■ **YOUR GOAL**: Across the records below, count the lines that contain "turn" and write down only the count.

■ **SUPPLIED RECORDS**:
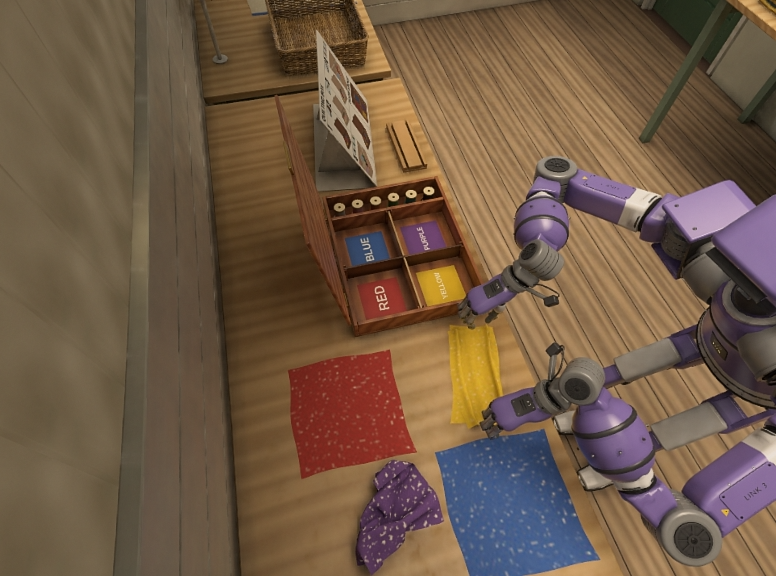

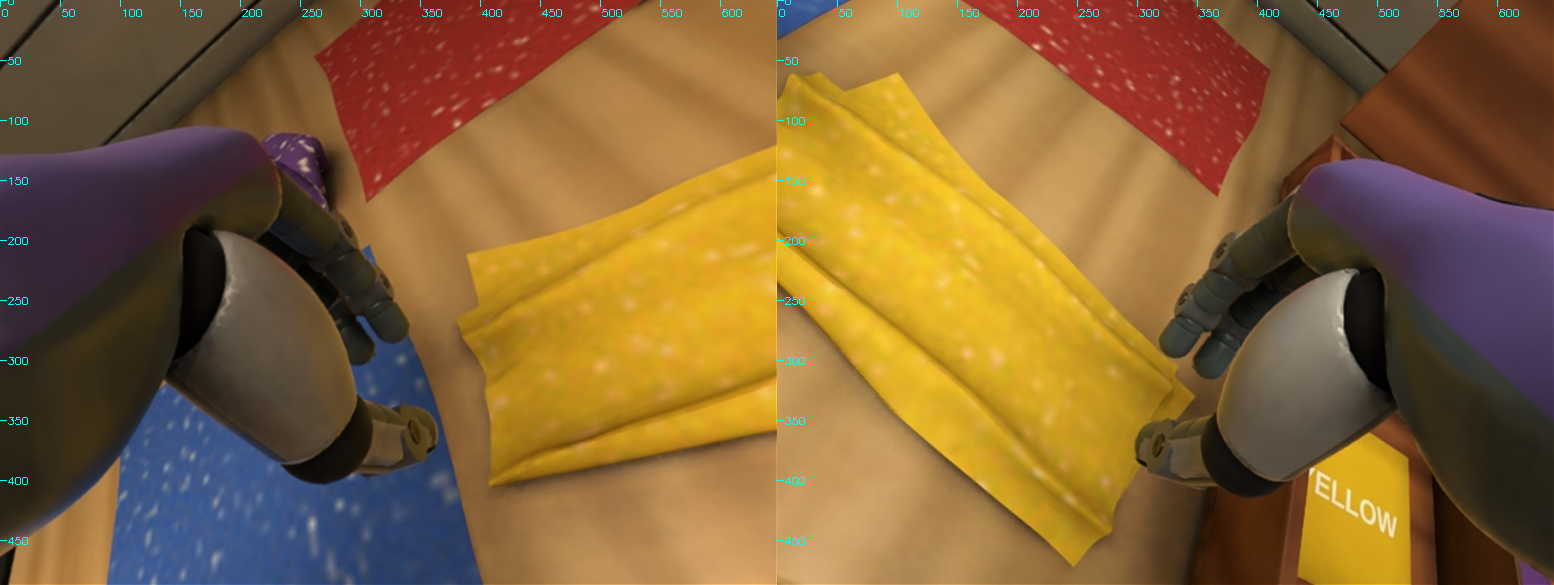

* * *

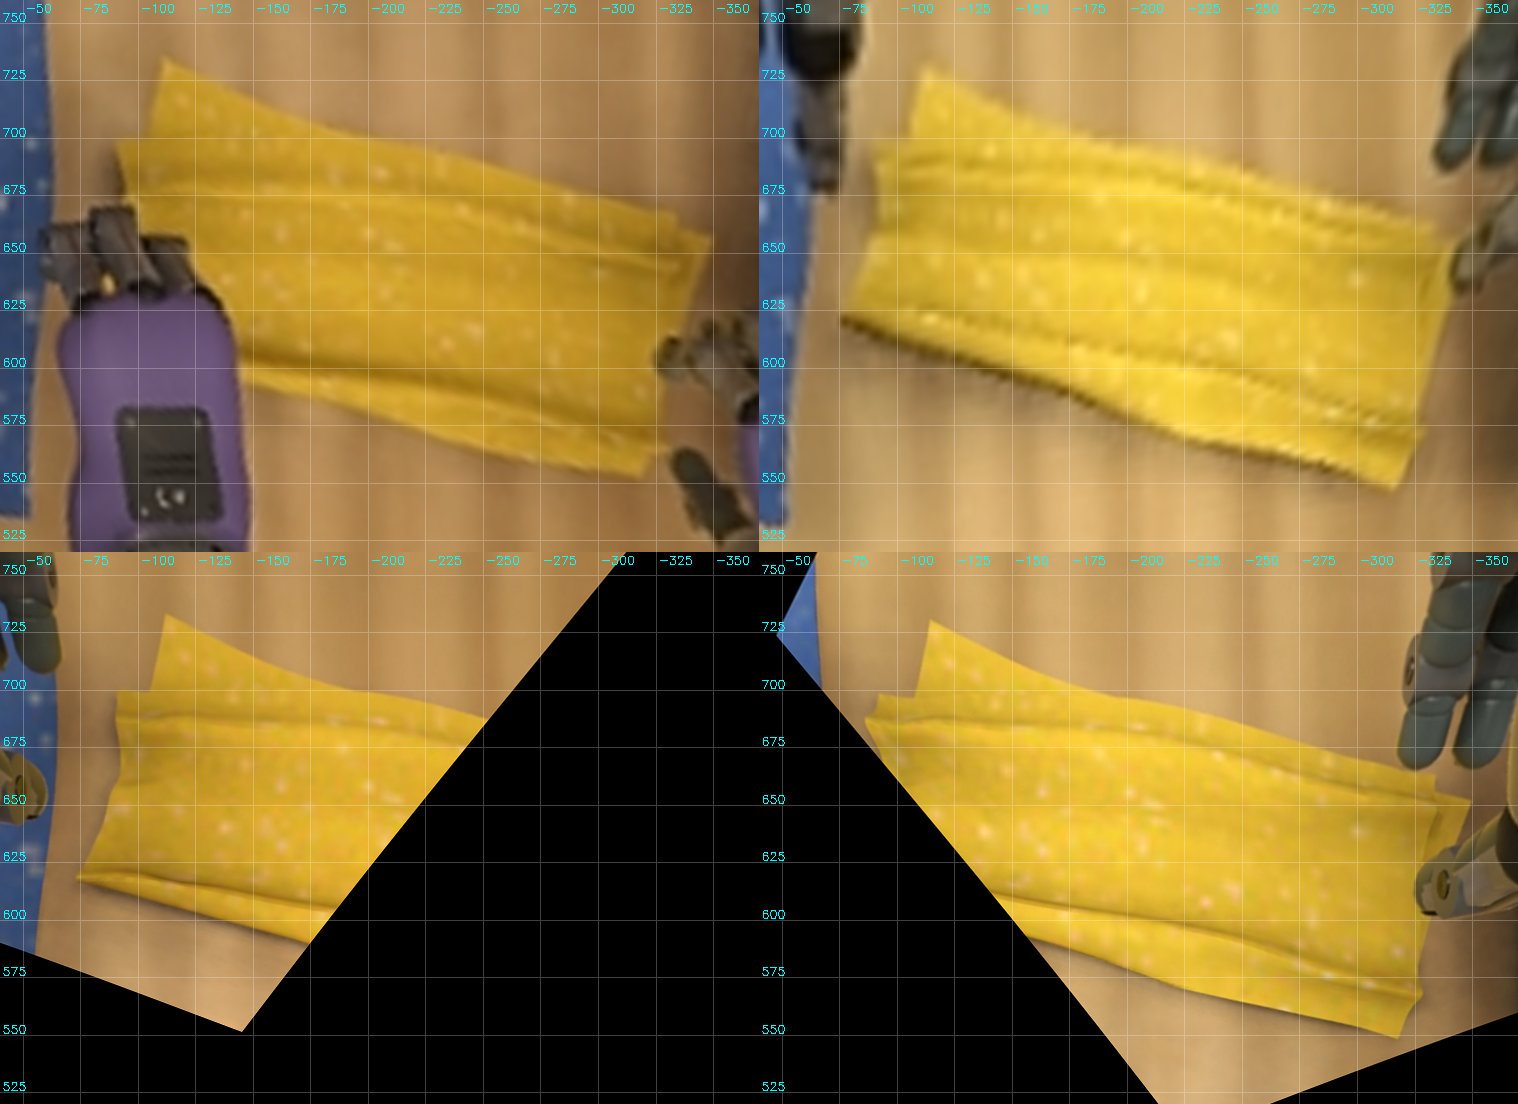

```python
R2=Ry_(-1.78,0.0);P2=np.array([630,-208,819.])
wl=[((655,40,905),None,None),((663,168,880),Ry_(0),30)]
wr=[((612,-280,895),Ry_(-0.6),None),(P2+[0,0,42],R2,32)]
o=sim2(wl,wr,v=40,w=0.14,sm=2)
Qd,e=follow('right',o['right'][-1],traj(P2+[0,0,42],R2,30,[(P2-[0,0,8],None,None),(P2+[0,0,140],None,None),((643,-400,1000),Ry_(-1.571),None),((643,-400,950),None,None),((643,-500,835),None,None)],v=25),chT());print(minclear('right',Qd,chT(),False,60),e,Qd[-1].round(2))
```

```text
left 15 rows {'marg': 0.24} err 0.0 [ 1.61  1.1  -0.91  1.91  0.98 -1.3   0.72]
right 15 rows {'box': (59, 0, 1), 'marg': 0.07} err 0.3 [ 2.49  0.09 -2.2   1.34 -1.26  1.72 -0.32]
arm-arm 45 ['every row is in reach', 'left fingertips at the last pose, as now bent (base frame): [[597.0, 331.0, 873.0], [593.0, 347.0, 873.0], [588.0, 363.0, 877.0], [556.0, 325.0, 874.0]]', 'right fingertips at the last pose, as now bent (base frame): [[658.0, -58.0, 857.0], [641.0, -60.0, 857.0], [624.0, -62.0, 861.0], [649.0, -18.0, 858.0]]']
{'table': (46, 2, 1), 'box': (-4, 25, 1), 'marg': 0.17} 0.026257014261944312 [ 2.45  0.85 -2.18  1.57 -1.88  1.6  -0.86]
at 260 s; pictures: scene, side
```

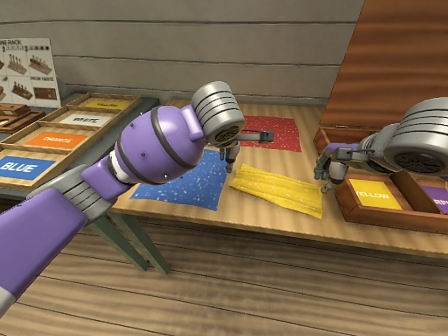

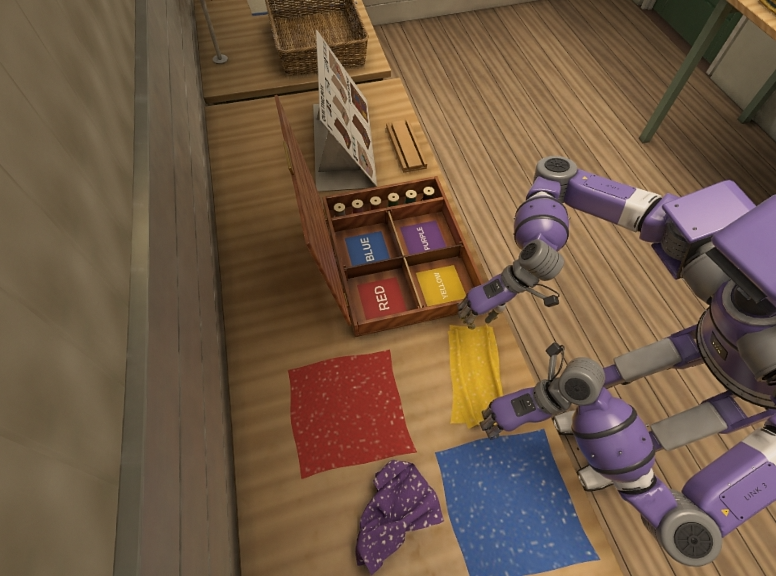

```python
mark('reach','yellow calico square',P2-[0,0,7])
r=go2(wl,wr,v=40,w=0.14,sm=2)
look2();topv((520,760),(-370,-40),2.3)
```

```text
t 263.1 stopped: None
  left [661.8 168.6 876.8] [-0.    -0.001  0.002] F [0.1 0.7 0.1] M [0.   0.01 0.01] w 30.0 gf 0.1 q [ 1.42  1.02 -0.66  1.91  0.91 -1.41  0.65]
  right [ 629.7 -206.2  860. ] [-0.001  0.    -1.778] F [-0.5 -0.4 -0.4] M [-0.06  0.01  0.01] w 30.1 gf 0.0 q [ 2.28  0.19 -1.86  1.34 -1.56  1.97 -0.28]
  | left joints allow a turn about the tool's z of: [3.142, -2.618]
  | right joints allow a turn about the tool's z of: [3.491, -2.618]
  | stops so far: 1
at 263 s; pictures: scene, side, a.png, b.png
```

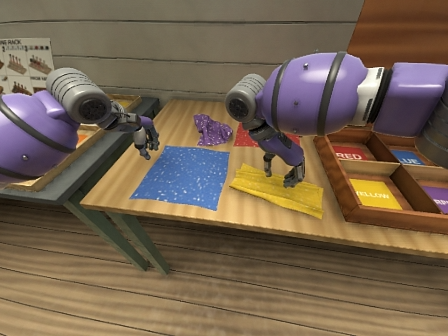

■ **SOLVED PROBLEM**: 2